Serial killer nurse Allitt must serve 30 years

Beverly Allitt, pictured in 1991

The serial killer nurse Beverly Allitt must serve a minimum of 30 years in jail for the murder and abuse of children in her care, the high court ruled today.

A high court judge ruled that Allitt, dubbed the “Angel of Death”, should serve a minimum sentence of 28 years and 175 days, taking into account the one year and 190 days she spent in custody before being sentenced.

Allitt was given 13 life sentences in 1993 for murdering four children, attempting to murder another three, and causing grievous bodily harm with intent to a further six at Grantham and Kesteven hospital in Lincolnshire.

Mr Justice Stanley Burnton, sitting in London, confirmed the minimum sentence of 30 years, which is the same term previously recommended by the trial judge and the then Lord Chief Justice. Allitt will be 54 before she will be considered for parole.

The former nurse was diagnosed as suffering from Munchausen syndrome by proxy (MSbP) when she carried out the attacks between 1991 and 1993.

The 39-year-old is now being held at the Rampton high-security hospital in Nottingham.

Allitt murdered the four children by injecting them with high doses of insulin.

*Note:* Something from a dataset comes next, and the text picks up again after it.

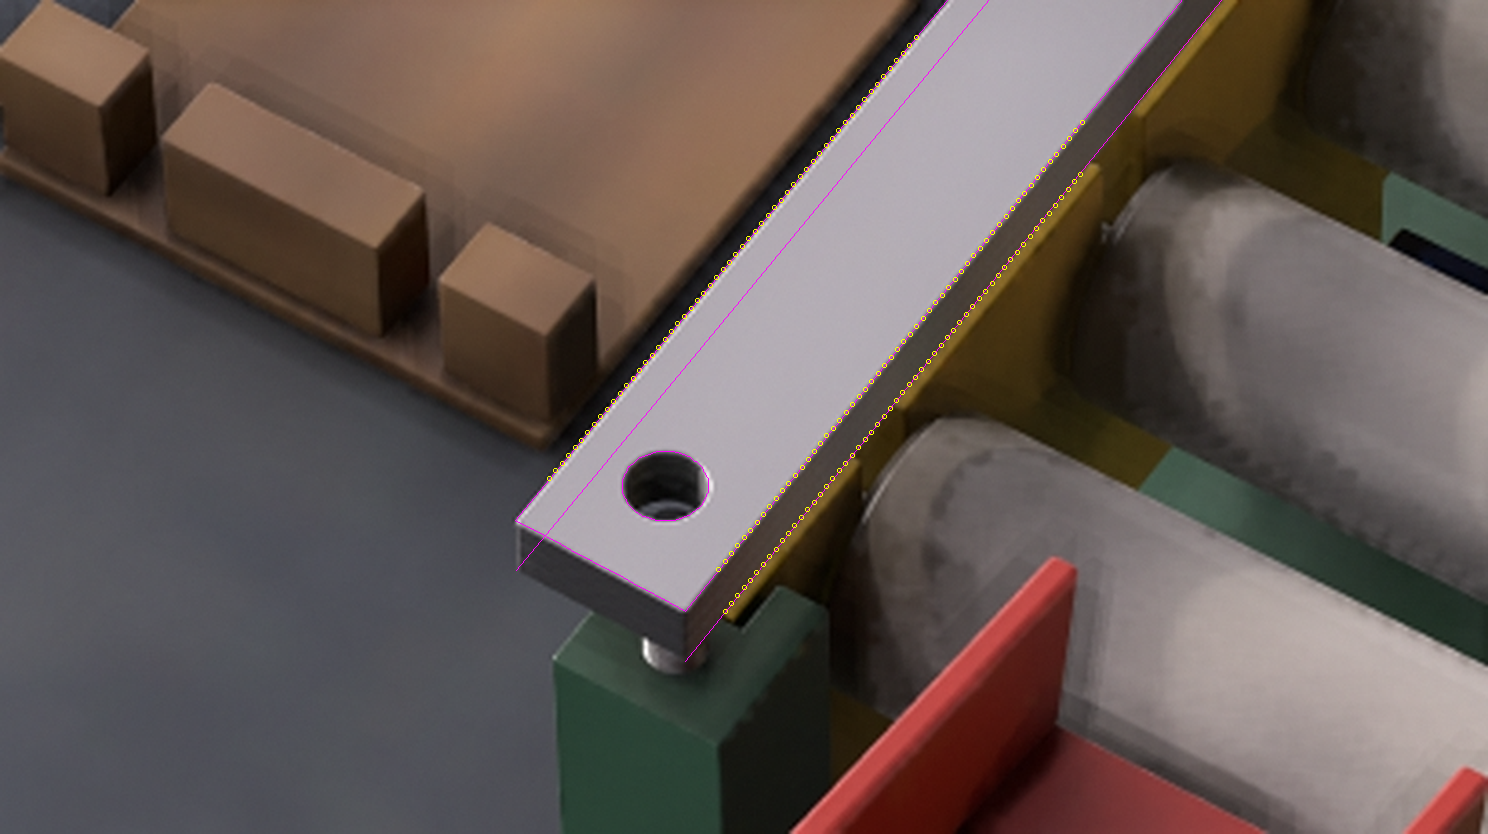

MSbP is a condition identified by the paediatrician Sir Roy Meadow in 1977, and described as a form of child abuse in which carers deliberately induce or falsely report illnesses in children to focus attention on themselves.

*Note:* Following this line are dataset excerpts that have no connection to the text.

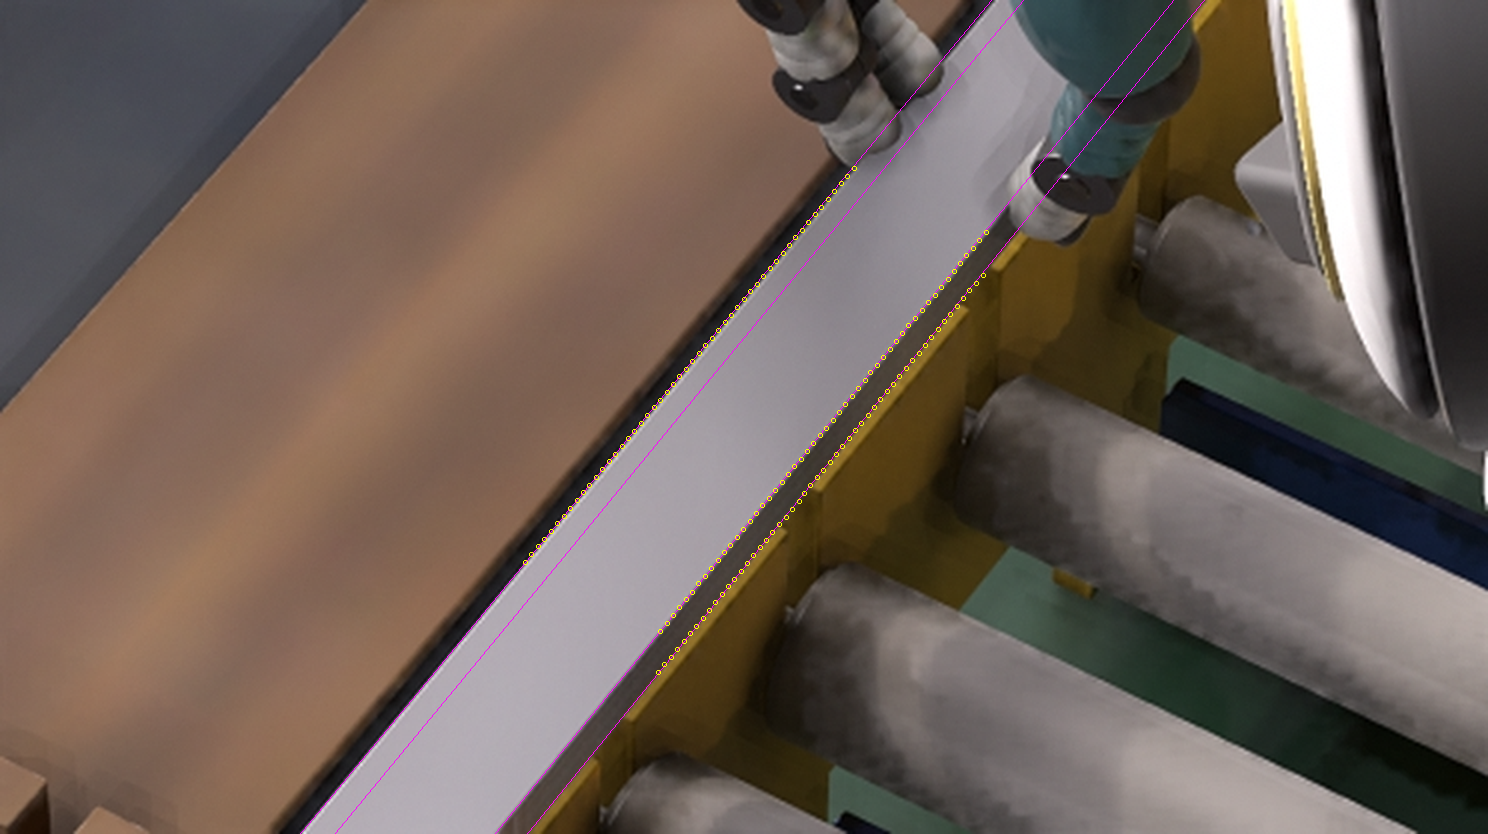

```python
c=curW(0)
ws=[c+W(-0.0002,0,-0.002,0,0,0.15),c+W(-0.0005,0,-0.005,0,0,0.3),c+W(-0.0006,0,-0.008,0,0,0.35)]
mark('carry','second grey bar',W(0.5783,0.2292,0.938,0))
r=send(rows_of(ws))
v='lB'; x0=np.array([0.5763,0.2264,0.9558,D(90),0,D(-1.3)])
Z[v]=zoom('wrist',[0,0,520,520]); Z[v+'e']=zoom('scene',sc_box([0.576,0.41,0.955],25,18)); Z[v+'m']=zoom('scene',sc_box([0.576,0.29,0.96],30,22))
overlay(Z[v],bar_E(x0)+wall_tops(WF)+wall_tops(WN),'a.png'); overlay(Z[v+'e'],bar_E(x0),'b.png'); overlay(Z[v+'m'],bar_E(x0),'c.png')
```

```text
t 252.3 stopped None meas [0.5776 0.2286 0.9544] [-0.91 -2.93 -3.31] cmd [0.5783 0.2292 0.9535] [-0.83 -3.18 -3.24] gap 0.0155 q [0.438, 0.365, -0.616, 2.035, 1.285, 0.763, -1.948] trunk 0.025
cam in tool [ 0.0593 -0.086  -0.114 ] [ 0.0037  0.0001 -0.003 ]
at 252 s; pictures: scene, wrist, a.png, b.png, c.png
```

The judge said: “I have to say that I regard the determination of the minimum period in a case such as the present – and fortunately cases as extreme as this are rare – as a very difficult task.

“Once it is accepted that the offender was suffering from mental disorder, difficult ethical and indeed philosophical questions arise as to the degree to which responsibility for the offences in question should be regarded as diminished.

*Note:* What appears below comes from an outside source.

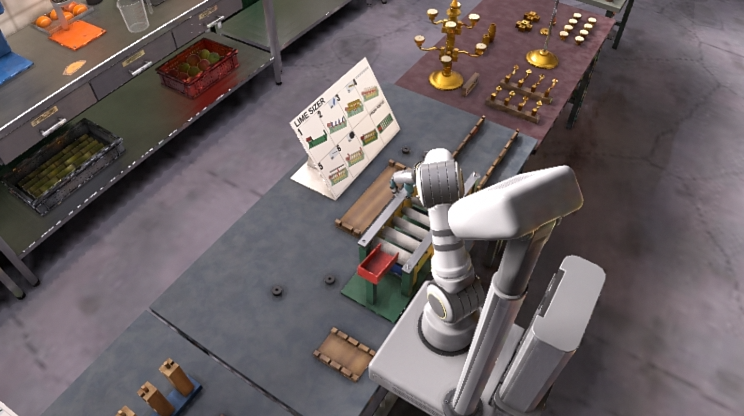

“I have found that there is an element of sadism in Ms Allitt’s conduct and her offending. But that sadism is itself, if not the result, certainly a manifestation of her mental disorder, and it would be unduly simplistic to treat it in the same way as one would if the offender were mentally well.

“By her actions, what should have been a place of safety for its patients became not just a place of danger, but if not a killing field somethingclose to it.”

The four children murdered by Allitt were seven-week-old Liam Taylor, 11-year-old Timothy Hardwick, two-month-old Becky Phillips and 15-month-old Claire Peck.

They all died between February and April 1991 while Allitt was a nurse at the Lincolnshire hospital.

Nine other children survived her murder attempts.

Allitt was subsequently found to have been the only nurse on duty at the time of all the poisonings.

The judge said: “These were multiple murders and attempted murders of young children whose lives were snuffed out almost before they had begun.”

Having considered all the medical evidence, he was satisfied that she was suffering from “an abnormality of mind” when she committed the offences.

Joanne Taylor, the mother of Allitt’s first victim, Liam Taylor, said she was pleased with the judge’s verdict and his reference to Allitt’s sadism.

Taylor, who was in court with her husband, said: “That’s what we all felt at the time. There’s a fine line between evil and illness, and I’ll never forget him saying that word today.”

David Peck, of Newark, Nottinghamshire, the father of 15-month-old Claire who died in March 1991, said: “I’m absolutely delighted with the outcome – and pleased for the other families as well.

“We can now put this behind us after 15 years. I couldn’t ask for anything better.”

Claire, who suffered from asthma, was admitted to hospital and collapsed when Allitt was alone with her.

Allitt was convicted of her murder after the jury heard evidence that the toddler had been injected with potassium and lignocaine.